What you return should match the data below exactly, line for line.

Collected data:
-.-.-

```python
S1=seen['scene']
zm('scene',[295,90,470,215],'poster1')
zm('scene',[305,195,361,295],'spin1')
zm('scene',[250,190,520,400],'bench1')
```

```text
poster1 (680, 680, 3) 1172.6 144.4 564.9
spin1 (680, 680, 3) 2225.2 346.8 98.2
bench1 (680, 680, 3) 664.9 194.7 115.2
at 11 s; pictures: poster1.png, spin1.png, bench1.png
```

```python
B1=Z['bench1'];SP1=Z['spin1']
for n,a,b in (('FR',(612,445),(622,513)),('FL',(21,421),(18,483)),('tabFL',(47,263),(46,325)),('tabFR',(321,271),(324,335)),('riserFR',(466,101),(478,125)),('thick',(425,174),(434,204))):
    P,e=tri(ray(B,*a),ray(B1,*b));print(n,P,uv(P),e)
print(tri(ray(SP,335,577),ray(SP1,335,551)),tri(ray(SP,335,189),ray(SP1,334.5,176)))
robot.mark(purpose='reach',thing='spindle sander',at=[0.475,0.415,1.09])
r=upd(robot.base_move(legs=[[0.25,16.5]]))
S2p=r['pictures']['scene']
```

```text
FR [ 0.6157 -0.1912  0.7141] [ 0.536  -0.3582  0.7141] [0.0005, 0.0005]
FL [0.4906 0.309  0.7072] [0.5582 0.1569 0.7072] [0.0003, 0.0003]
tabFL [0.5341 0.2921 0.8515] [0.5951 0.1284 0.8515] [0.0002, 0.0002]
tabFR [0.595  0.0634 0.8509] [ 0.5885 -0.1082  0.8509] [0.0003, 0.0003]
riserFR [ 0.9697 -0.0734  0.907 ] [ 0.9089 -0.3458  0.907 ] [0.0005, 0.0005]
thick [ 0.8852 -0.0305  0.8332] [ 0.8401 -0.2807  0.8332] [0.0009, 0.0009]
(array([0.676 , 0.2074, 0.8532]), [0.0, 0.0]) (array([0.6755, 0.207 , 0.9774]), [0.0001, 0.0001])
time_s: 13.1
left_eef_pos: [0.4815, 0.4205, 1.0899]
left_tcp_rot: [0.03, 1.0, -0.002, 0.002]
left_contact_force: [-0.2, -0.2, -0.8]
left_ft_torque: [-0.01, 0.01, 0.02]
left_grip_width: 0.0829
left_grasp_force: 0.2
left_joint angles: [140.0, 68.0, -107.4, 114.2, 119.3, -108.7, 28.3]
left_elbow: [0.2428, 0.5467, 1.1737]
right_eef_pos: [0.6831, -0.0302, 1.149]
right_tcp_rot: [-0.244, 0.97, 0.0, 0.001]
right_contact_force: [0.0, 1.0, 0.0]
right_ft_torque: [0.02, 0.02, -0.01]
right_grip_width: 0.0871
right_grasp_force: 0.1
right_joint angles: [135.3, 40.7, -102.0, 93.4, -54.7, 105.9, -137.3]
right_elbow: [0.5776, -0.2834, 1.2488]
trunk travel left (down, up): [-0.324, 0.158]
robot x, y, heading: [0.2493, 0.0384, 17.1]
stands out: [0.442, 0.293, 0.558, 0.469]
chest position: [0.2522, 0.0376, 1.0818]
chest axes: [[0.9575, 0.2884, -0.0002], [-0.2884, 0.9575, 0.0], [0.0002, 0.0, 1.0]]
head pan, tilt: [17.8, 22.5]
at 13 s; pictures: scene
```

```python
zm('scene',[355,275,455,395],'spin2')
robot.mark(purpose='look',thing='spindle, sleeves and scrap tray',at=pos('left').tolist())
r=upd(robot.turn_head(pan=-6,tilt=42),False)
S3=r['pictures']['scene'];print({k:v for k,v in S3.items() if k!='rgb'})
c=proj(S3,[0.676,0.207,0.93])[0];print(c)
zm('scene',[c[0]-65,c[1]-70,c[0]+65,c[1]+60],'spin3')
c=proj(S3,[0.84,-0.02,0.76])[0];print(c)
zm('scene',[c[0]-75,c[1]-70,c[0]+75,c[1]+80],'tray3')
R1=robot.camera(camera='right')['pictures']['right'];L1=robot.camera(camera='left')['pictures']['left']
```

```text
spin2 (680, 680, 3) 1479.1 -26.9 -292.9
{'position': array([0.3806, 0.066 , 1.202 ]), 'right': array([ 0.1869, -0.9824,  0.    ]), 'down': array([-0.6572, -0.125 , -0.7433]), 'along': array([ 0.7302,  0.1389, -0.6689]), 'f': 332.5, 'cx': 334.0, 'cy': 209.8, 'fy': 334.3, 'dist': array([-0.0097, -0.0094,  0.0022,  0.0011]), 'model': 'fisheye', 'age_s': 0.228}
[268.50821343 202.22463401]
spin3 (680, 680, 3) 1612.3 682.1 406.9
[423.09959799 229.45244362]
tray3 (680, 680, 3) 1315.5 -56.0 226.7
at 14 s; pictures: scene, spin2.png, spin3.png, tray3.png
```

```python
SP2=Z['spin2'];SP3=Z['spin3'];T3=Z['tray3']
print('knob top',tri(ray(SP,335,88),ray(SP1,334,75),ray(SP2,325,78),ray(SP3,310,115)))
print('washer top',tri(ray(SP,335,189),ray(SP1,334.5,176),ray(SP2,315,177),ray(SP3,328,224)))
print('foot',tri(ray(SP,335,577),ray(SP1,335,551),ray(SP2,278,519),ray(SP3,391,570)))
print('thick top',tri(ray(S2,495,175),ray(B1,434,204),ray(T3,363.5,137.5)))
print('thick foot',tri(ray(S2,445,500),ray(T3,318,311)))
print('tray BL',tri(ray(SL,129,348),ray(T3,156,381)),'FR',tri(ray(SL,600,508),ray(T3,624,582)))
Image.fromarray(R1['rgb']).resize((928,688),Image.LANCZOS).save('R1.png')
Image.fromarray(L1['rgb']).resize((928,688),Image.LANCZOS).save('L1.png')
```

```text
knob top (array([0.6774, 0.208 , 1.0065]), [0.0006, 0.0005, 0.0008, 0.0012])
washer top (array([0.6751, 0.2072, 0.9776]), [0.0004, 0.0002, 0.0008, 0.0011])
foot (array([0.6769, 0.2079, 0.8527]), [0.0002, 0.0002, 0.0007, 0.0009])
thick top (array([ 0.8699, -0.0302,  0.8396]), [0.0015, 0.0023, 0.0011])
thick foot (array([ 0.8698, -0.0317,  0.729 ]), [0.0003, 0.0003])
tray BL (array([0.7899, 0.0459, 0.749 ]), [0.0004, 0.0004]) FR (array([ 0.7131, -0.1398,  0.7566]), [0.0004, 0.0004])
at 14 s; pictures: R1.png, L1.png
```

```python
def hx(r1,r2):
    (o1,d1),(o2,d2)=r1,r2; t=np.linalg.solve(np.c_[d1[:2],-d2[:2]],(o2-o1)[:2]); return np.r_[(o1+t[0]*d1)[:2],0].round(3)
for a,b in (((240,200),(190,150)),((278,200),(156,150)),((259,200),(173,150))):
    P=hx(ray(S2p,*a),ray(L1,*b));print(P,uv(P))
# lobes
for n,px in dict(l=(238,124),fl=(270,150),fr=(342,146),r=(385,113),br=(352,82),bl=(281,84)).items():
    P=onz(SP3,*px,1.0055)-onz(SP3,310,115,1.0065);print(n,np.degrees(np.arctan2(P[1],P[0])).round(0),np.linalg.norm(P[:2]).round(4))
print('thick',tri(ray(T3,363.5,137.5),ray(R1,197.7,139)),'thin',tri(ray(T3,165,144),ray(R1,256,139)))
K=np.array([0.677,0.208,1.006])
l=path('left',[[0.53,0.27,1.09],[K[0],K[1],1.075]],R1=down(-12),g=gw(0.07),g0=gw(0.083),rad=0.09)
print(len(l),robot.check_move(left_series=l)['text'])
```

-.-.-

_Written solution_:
```python
S1=seen['scene']
zm('scene',[295,90,470,215],'poster1')
zm('scene',[305,195,361,295],'spin1')
zm('scene',[250,190,520,400],'bench1')
```

```text
poster1 (680, 680, 3) 1172.6 144.4 564.9
spin1 (680, 680, 3) 2225.2 346.8 98.2
bench1 (680, 680, 3) 664.9 194.7 115.2
at 11 s; pictures: poster1.png, spin1.png, bench1.png
```

```python
B1=Z['bench1'];SP1=Z['spin1']
for n,a,b in (('FR',(612,445),(622,513)),('FL',(21,421),(18,483)),('tabFL',(47,263),(46,325)),('tabFR',(321,271),(324,335)),('riserFR',(466,101),(478,125)),('thick',(425,174),(434,204))):
    P,e=tri(ray(B,*a),ray(B1,*b));print(n,P,uv(P),e)
print(tri(ray(SP,335,577),ray(SP1,335,551)),tri(ray(SP,335,189),ray(SP1,334.5,176)))
robot.mark(purpose='reach',thing='spindle sander',at=[0.475,0.415,1.09])
r=upd(robot.base_move(legs=[[0.25,16.5]]))
S2p=r['pictures']['scene']
```

```text
FR [ 0.6157 -0.1912  0.7141] [ 0.536  -0.3582  0.7141] [0.0005, 0.0005]
FL [0.4906 0.309  0.7072] [0.5582 0.1569 0.7072] [0.0003, 0.0003]
tabFL [0.5341 0.2921 0.8515] [0.5951 0.1284 0.8515] [0.0002, 0.0002]
tabFR [0.595  0.0634 0.8509] [ 0.5885 -0.1082  0.8509] [0.0003, 0.0003]
riserFR [ 0.9697 -0.0734  0.907 ] [ 0.9089 -0.3458  0.907 ] [0.0005, 0.0005]
thick [ 0.8852 -0.0305  0.8332] [ 0.8401 -0.2807  0.8332] [0.0009, 0.0009]
(array([0.676 , 0.2074, 0.8532]), [0.0, 0.0]) (array([0.6755, 0.207 , 0.9774]), [0.0001, 0.0001])
time_s: 13.1
left_eef_pos: [0.4815, 0.4205, 1.0899]
left_tcp_rot: [0.03, 1.0, -0.002, 0.002]
left_contact_force: [-0.2, -0.2, -0.8]
left_ft_torque: [-0.01, 0.01, 0.02]
left_grip_width: 0.0829
left_grasp_force: 0.2
left_joint angles: [140.0, 68.0, -107.4, 114.2, 119.3, -108.7, 28.3]
left_elbow: [0.2428, 0.5467, 1.1737]
right_eef_pos: [0.6831, -0.0302, 1.149]
right_tcp_rot: [-0.244, 0.97, 0.0, 0.001]
right_contact_force: [0.0, 1.0, 0.0]
right_ft_torque: [0.02, 0.02, -0.01]
right_grip_width: 0.0871
right_grasp_force: 0.1
right_joint angles: [135.3, 40.7, -102.0, 93.4, -54.7, 105.9, -137.3]
right_elbow: [0.5776, -0.2834, 1.2488]
trunk travel left (down, up): [-0.324, 0.158]
robot x, y, heading: [0.2493, 0.0384, 17.1]
stands out: [0.442, 0.293, 0.558, 0.469]
chest position: [0.2522, 0.0376, 1.0818]
chest axes: [[0.9575, 0.2884, -0.0002], [-0.2884, 0.9575, 0.0], [0.0002, 0.0, 1.0]]
head pan, tilt: [17.8, 22.5]
at 13 s; pictures: scene
```

```python
zm('scene',[355,275,455,395],'spin2')
robot.mark(purpose='look',thing='spindle, sleeves and scrap tray',at=pos('left').tolist())
r=upd(robot.turn_head(pan=-6,tilt=42),False)
S3=r['pictures']['scene'];print({k:v for k,v in S3.items() if k!='rgb'})
c=proj(S3,[0.676,0.207,0.93])[0];print(c)
zm('scene',[c[0]-65,c[1]-70,c[0]+65,c[1]+60],'spin3')
c=proj(S3,[0.84,-0.02,0.76])[0];print(c)
zm('scene',[c[0]-75,c[1]-70,c[0]+75,c[1]+80],'tray3')
R1=robot.camera(camera='right')['pictures']['right'];L1=robot.camera(camera='left')['pictures']['left']
```

```text
spin2 (680, 680, 3) 1479.1 -26.9 -292.9
{'position': array([0.3806, 0.066 , 1.202 ]), 'right': array([ 0.1869, -0.9824,  0.    ]), 'down': array([-0.6572, -0.125 , -0.7433]), 'along': array([ 0.7302,  0.1389, -0.6689]), 'f': 332.5, 'cx': 334.0, 'cy': 209.8, 'fy': 334.3, 'dist': array([-0.0097, -0.0094,  0.0022,  0.0011]), 'model': 'fisheye', 'age_s': 0.228}
[268.50821343 202.22463401]
spin3 (680, 680, 3) 1612.3 682.1 406.9
[423.09959799 229.45244362]
tray3 (680, 680, 3) 1315.5 -56.0 226.7
at 14 s; pictures: scene, spin2.png, spin3.png, tray3.png
```

```python
SP2=Z['spin2'];SP3=Z['spin3'];T3=Z['tray3']
print('knob top',tri(ray(SP,335,88),ray(SP1,334,75),ray(SP2,325,78),ray(SP3,310,115)))
print('washer top',tri(ray(SP,335,189),ray(SP1,334.5,176),ray(SP2,315,177),ray(SP3,328,224)))
print('foot',tri(ray(SP,335,577),ray(SP1,335,551),ray(SP2,278,519),ray(SP3,391,570)))
print('thick top',tri(ray(S2,495,175),ray(B1,434,204),ray(T3,363.5,137.5)))
print('thick foot',tri(ray(S2,445,500),ray(T3,318,311)))
print('tray BL',tri(ray(SL,129,348),ray(T3,156,381)),'FR',tri(ray(SL,600,508),ray(T3,624,582)))
Image.fromarray(R1['rgb']).resize((928,688),Image.LANCZOS).save('R1.png')
Image.fromarray(L1['rgb']).resize((928,688),Image.LANCZOS).save('L1.png')
```

```text
knob top (array([0.6774, 0.208 , 1.0065]), [0.0006, 0.0005, 0.0008, 0.0012])
washer top (array([0.6751, 0.2072, 0.9776]), [0.0004, 0.0002, 0.0008, 0.0011])
foot (array([0.6769, 0.2079, 0.8527]), [0.0002, 0.0002, 0.0007, 0.0009])
thick top (array([ 0.8699, -0.0302,  0.8396]), [0.0015, 0.0023, 0.0011])
thick foot (array([ 0.8698, -0.0317,  0.729 ]), [0.0003, 0.0003])
tray BL (array([0.7899, 0.0459, 0.749 ]), [0.0004, 0.0004]) FR (array([ 0.7131, -0.1398,  0.7566]), [0.0004, 0.0004])
at 14 s; pictures: R1.png, L1.png
```

```python
def hx(r1,r2):
    (o1,d1),(o2,d2)=r1,r2; t=np.linalg.solve(np.c_[d1[:2],-d2[:2]],(o2-o1)[:2]); return np.r_[(o1+t[0]*d1)[:2],0].round(3)
for a,b in (((240,200),(190,150)),((278,200),(156,150)),((259,200),(173,150))):
    P=hx(ray(S2p,*a),ray(L1,*b));print(P,uv(P))
# lobes
for n,px in dict(l=(238,124),fl=(270,150),fr=(342,146),r=(385,113),br=(352,82),bl=(281,84)).items():
    P=onz(SP3,*px,1.0055)-onz(SP3,310,115,1.0065);print(n,np.degrees(np.arctan2(P[1],P[0])).round(0),np.linalg.norm(P[:2]).round(4))
print('thick',tri(ray(T3,363.5,137.5),ray(R1,197.7,139)),'thin',tri(ray(T3,165,144),ray(R1,256,139)))
K=np.array([0.677,0.208,1.006])
l=path('left',[[0.53,0.27,1.09],[K[0],K[1],1.075]],R1=down(-12),g=gw(0.07),g0=gw(0.083),rad=0.09)
print(len(l),robot.check_move(left_series=l)['text'])
```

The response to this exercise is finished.